Валька почувствовал, как на глазах все же вскипают злые, горячие слёзы, он снова норовисто вздернул подбородок.
— Нет, не осознаю! Будет неуместным отвернуться от человека, который помог, от друга! И я этого не сделаю.
— Сделаешь! — отец встал из-за стола с неожиданным проворством. Обхватил оторопевшего Вальку ладонью за шею, дернул на себя.
— Сделаешь! — прошептал в ухо. — Сделаешь! Пора взрослеть, Валентин. Я был обвинен как враг народа, как шпион. И только чудо и моя незаменимость в важном проекте позволили нам жить. Жить на свободе. Только поэтому тебя пускают на порог театра. А теперь подумай, что будет с твоим другом, если он начнет получать письма и приглашения от сына обвиненного в шпионаже?
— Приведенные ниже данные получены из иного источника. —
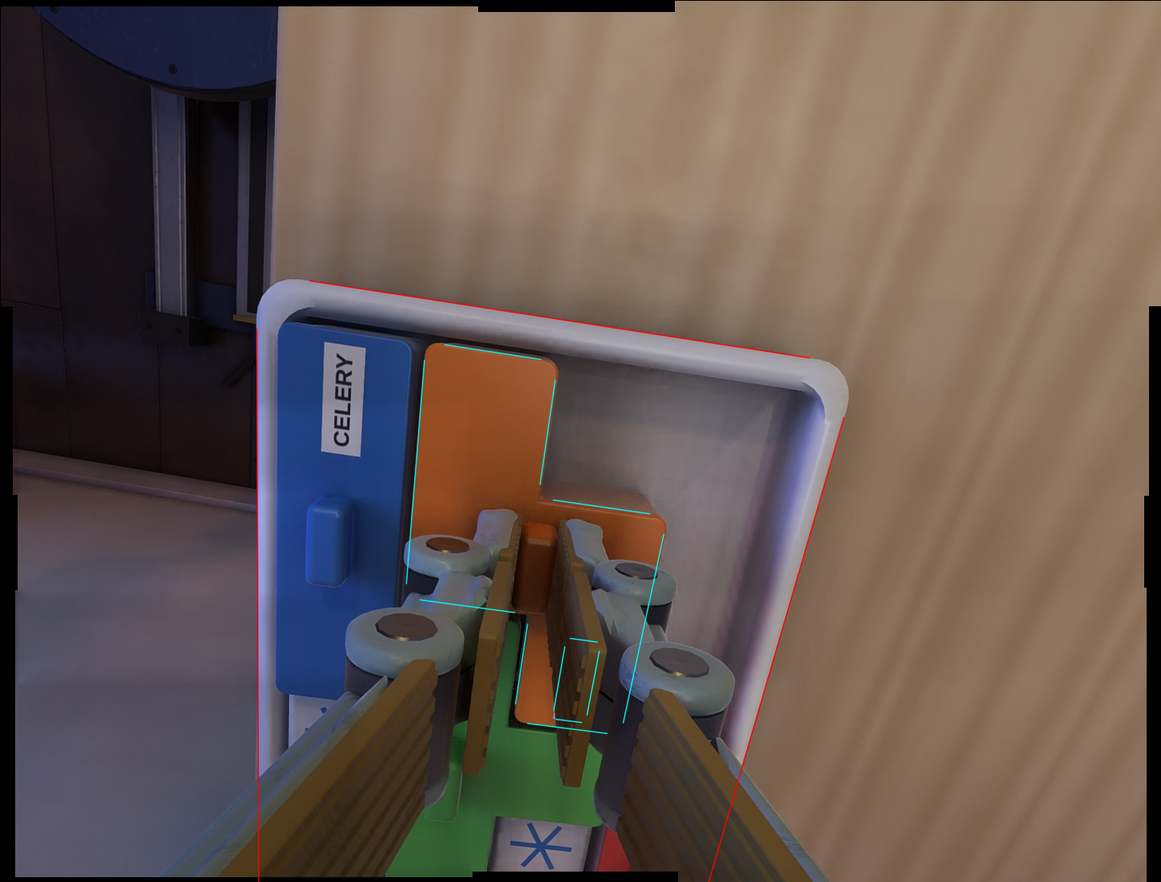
Он, кажется, работает на важном строящемся объекте? Подумай! Хочешь испортить ему жизнь из-за своего эгоизма? Так ты его отблагодаришь?
Он оттолкнул от себя Вальку.
— Поздно. Иди спать, Валентин.
В спальне Валька достал письмо Рэму, которое начал писать, перечитал еще раз. А потом разорвал на мелкие клочки, он рвал и рвал, до тех пор, пока бумажное конфетти не начало выскальзывать из пальцев.
— Ненавижу! Ненавижу! Ненавижу! — он и сам не знал, на кого направлена эта удушающая горькая ненависть, знал только, что никого в своей жизни так ненавидел.